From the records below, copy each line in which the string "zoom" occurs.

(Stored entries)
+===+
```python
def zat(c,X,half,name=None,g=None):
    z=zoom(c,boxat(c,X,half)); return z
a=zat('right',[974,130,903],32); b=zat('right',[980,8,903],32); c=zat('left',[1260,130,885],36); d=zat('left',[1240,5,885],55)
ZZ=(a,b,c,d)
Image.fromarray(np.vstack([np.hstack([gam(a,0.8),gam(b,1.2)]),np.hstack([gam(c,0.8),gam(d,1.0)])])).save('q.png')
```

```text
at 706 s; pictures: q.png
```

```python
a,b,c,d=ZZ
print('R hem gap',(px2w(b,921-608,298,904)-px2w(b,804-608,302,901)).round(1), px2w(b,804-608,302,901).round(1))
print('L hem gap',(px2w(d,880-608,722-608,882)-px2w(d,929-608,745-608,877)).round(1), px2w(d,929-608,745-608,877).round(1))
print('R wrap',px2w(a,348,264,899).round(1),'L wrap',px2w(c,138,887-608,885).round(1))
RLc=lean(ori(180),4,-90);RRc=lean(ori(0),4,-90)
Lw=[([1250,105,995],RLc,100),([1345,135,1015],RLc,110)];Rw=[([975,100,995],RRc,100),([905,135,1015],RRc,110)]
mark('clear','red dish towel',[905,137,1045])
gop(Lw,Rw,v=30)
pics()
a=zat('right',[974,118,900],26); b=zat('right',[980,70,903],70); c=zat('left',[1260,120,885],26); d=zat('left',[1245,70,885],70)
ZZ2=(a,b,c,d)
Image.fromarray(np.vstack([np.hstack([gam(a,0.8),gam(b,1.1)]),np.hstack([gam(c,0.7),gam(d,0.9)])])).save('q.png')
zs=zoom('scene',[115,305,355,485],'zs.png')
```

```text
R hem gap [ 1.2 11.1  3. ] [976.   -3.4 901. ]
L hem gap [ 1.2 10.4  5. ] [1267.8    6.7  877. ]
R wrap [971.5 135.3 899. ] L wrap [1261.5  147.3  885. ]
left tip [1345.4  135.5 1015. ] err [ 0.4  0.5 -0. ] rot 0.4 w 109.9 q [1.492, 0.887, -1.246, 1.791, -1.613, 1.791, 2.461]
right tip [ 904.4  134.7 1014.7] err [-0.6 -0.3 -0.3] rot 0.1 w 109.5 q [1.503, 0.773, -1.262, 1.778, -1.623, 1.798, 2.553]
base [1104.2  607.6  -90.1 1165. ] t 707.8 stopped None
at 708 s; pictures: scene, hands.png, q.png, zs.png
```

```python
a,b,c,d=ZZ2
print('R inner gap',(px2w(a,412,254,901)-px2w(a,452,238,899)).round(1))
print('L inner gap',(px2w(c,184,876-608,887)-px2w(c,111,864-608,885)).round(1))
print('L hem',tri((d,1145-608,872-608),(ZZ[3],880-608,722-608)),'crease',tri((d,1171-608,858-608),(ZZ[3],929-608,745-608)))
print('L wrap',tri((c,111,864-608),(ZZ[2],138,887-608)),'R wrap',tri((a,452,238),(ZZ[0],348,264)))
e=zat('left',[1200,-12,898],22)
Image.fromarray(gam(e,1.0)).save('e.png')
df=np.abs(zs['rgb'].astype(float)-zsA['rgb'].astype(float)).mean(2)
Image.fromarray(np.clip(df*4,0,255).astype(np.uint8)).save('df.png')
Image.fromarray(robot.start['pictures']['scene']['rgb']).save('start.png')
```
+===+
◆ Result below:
    z=zoom(c,boxat(c,X,half)); return z
zs=zoom('scene',[115,305,355,485],'zs.png')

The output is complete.